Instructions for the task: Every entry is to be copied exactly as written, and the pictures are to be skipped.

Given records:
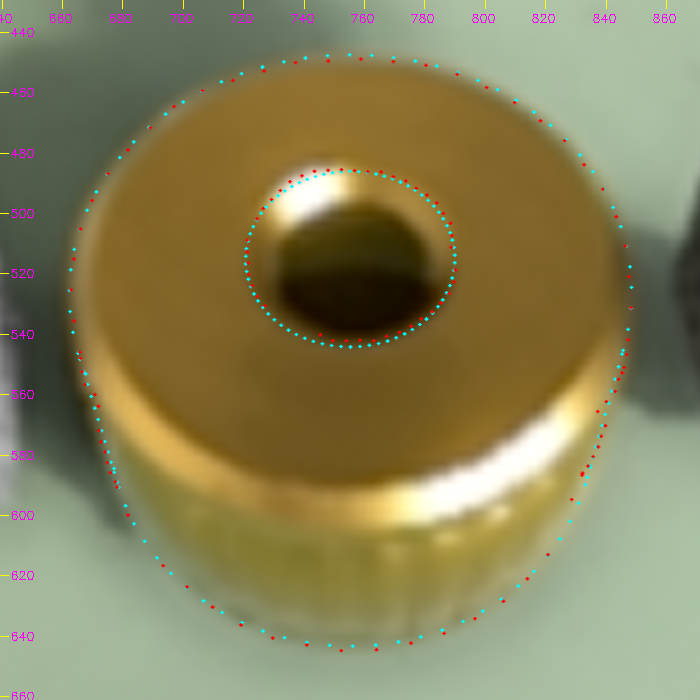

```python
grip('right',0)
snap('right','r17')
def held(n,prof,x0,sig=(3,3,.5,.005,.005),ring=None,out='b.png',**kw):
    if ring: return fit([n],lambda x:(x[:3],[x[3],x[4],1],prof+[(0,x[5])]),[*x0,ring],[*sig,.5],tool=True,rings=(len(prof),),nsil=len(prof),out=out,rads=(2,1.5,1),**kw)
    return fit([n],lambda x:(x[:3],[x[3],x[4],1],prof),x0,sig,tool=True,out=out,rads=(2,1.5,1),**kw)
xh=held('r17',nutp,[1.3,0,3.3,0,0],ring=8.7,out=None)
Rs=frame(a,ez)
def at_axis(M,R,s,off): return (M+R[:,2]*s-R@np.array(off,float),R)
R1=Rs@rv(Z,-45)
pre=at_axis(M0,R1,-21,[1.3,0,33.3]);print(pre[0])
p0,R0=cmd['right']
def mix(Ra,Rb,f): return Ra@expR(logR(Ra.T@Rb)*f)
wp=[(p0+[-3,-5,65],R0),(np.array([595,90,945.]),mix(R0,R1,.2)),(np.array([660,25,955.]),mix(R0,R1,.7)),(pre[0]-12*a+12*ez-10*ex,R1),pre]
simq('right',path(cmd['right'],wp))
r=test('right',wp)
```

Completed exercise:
```python
grip('right',0)
snap('right','r17')
def held(n,prof,x0,sig=(3,3,.5,.005,.005),ring=None,out='b.png',**kw):
    if ring: return fit([n],lambda x:(x[:3],[x[3],x[4],1],prof+[(0,x[5])]),[*x0,ring],[*sig,.5],tool=True,rings=(len(prof),),nsil=len(prof),out=out,rads=(2,1.5,1),**kw)
    return fit([n],lambda x:(x[:3],[x[3],x[4],1],prof),x0,sig,tool=True,out=out,rads=(2,1.5,1),**kw)
xh=held('r17',nutp,[1.3,0,3.3,0,0],ring=8.7,out=None)
Rs=frame(a,ez)
def at_axis(M,R,s,off): return (M+R[:,2]*s-R@np.array(off,float),R)
R1=Rs@rv(Z,-45)
pre=at_axis(M0,R1,-21,[1.3,0,33.3]);print(pre[0])
p0,R0=cmd['right']
def mix(Ra,Rb,f): return Ra@expR(logR(Ra.T@Rb)*f)
wp=[(p0+[-3,-5,65],R0),(np.array([595,90,945.]),mix(R0,R1,.2)),(np.array([660,25,955.]),mix(R0,R1,.7)),(pre[0]-12*a+12*ez-10*ex,R1),pre]
simq('right',path(cmd['right'],wp))
r=test('right',wp)
```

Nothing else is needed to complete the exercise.